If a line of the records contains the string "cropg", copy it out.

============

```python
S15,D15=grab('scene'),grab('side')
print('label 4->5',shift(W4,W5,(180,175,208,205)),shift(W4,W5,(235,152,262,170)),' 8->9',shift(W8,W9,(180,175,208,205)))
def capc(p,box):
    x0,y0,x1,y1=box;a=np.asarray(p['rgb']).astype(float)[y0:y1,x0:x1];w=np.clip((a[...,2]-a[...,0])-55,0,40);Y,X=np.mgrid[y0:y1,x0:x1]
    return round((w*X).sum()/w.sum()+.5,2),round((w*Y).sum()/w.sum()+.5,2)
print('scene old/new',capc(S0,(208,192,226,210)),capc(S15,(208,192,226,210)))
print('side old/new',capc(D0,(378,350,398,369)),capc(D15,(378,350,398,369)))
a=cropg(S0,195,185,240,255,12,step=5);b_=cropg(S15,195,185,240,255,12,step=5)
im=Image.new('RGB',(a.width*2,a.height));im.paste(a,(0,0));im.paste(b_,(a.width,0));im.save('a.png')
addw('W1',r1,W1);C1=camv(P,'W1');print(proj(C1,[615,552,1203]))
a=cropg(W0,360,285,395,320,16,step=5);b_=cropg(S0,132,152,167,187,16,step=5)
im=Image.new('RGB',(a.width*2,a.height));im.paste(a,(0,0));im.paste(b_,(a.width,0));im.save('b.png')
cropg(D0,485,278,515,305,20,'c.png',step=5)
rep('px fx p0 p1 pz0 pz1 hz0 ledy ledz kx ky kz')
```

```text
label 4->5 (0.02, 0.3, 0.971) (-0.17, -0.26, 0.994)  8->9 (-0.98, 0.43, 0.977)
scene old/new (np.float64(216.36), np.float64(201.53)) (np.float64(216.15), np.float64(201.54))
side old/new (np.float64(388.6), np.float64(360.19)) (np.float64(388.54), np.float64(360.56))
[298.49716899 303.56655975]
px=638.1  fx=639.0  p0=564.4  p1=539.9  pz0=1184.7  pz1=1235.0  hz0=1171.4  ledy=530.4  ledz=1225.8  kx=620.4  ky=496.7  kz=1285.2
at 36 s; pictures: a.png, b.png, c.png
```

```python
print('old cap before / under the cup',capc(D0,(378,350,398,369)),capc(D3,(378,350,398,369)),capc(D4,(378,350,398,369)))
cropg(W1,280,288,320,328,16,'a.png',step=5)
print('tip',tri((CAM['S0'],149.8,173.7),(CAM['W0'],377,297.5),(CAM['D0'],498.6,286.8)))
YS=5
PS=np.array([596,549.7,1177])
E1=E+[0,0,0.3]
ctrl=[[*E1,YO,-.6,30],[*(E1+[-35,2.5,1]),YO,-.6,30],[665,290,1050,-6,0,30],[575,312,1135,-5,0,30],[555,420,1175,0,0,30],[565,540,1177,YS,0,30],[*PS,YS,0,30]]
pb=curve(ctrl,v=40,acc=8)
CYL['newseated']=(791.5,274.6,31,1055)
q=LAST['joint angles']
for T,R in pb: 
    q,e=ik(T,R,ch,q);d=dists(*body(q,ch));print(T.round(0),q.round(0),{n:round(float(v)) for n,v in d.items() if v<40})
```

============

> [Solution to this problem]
a=cropg(S0,195,185,240,255,12,step=5);b_=cropg(S15,195,185,240,255,12,step=5)
a=cropg(W0,360,285,395,320,16,step=5);b_=cropg(S0,132,152,167,187,16,step=5)
cropg(D0,485,278,515,305,20,'c.png',step=5)
cropg(W1,280,288,320,328,16,'a.png',step=5)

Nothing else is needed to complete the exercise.